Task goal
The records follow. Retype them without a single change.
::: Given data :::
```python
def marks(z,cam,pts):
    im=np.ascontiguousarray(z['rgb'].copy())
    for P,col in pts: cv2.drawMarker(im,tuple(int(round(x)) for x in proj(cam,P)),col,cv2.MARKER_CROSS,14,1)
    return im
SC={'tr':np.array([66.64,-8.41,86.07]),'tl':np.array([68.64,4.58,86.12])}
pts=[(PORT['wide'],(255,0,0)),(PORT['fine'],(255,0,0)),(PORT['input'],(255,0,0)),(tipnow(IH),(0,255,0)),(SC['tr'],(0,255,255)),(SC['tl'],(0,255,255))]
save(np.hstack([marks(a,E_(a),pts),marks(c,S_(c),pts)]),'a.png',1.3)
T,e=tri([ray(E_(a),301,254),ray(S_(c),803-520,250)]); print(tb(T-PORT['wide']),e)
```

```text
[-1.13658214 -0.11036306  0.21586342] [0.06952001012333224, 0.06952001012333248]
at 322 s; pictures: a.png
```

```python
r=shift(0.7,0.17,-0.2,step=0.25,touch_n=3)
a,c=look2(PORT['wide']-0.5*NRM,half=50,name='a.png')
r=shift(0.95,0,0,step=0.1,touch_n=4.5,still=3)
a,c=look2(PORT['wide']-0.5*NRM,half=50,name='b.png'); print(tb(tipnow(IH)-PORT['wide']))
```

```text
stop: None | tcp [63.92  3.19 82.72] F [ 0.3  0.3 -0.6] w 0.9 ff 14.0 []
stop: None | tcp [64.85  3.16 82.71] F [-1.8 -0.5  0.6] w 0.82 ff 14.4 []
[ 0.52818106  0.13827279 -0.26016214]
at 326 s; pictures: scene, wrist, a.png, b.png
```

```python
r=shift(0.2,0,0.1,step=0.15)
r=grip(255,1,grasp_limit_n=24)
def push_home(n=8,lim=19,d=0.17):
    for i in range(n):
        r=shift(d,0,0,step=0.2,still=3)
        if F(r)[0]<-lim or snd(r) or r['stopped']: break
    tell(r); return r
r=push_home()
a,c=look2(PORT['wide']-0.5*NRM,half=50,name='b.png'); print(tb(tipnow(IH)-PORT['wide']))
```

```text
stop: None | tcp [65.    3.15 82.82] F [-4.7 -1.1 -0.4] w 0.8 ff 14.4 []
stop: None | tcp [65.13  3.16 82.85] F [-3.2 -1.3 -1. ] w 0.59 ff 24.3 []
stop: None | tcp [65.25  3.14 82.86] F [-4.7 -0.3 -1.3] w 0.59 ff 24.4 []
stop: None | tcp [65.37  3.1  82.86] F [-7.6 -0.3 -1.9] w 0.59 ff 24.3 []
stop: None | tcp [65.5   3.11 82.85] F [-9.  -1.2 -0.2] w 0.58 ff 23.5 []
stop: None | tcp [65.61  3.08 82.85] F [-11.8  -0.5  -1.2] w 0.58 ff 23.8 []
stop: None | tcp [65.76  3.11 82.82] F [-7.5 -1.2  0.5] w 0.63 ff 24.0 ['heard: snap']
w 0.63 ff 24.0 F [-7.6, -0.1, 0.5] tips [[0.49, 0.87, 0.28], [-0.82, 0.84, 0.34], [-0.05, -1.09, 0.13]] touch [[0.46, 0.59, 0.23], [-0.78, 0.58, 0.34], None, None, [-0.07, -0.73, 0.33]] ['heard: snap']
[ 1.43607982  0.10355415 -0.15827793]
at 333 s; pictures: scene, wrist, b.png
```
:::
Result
```python
def marks(z,cam,pts):
    im=np.ascontiguousarray(z['rgb'].copy())
    for P,col in pts: cv2.drawMarker(im,tuple(int(round(x)) for x in proj(cam,P)),col,cv2.MARKER_CROSS,14,1)
    return im
SC={'tr':np.array([66.64,-8.41,86.07]),'tl':np.array([68.64,4.58,86.12])}
pts=[(PORT['wide'],(255,0,0)),(PORT['fine'],(255,0,0)),(PORT['input'],(255,0,0)),(tipnow(IH),(0,255,0)),(SC['tr'],(0,255,255)),(SC['tl'],(0,255,255))]
save(np.hstack([marks(a,E_(a),pts),marks(c,S_(c),pts)]),'a.png',1.3)
T,e=tri([ray(E_(a),301,254),ray(S_(c),803-520,250)]); print(tb(T-PORT['wide']),e)
```

```text
[-1.13658214 -0.11036306  0.21586342] [0.06952001012333224, 0.06952001012333248]
at 322 s; pictures: a.png
```

```python
r=shift(0.7,0.17,-0.2,step=0.25,touch_n=3)
a,c=look2(PORT['wide']-0.5*NRM,half=50,name='a.png')
r=shift(0.95,0,0,step=0.1,touch_n=4.5,still=3)
a,c=look2(PORT['wide']-0.5*NRM,half=50,name='b.png'); print(tb(tipnow(IH)-PORT['wide']))
```

```text
stop: None | tcp [63.92  3.19 82.72] F [ 0.3  0.3 -0.6] w 0.9 ff 14.0 []
stop: None | tcp [64.85  3.16 82.71] F [-1.8 -0.5  0.6] w 0.82 ff 14.4 []
[ 0.52818106  0.13827279 -0.26016214]
at 326 s; pictures: scene, wrist, a.png, b.png
```

```python
r=shift(0.2,0,0.1,step=0.15)
r=grip(255,1,grasp_limit_n=24)
def push_home(n=8,lim=19,d=0.17):
    for i in range(n):
        r=shift(d,0,0,step=0.2,still=3)
        if F(r)[0]<-lim or snd(r) or r['stopped']: break
    tell(r); return r
r=push_home()
a,c=look2(PORT['wide']-0.5*NRM,half=50,name='b.png'); print(tb(tipnow(IH)-PORT['wide']))
```

```text
stop: None | tcp [65.    3.15 82.82] F [-4.7 -1.1 -0.4] w 0.8 ff 14.4 []
stop: None | tcp [65.13  3.16 82.85] F [-3.2 -1.3 -1. ] w 0.59 ff 24.3 []
stop: None | tcp [65.25  3.14 82.86] F [-4.7 -0.3 -1.3] w 0.59 ff 24.4 []
stop: None | tcp [65.37  3.1  82.86] F [-7.6 -0.3 -1.9] w 0.59 ff 24.3 []
stop: None | tcp [65.5   3.11 82.85] F [-9.  -1.2 -0.2] w 0.58 ff 23.5 []
stop: None | tcp [65.61  3.08 82.85] F [-11.8  -0.5  -1.2] w 0.58 ff 23.8 []
stop: None | tcp [65.76  3.11 82.82] F [-7.5 -1.2  0.5] w 0.63 ff 24.0 ['heard: snap']
w 0.63 ff 24.0 F [-7.6, -0.1, 0.5] tips [[0.49, 0.87, 0.28], [-0.82, 0.84, 0.34], [-0.05, -1.09, 0.13]] touch [[0.46, 0.59, 0.23], [-0.78, 0.58, 0.34], None, None, [-0.07, -0.73, 0.33]] ['heard: snap']
[ 1.43607982  0.10355415 -0.15827793]
at 333 s; pictures: scene, wrist, b.png
```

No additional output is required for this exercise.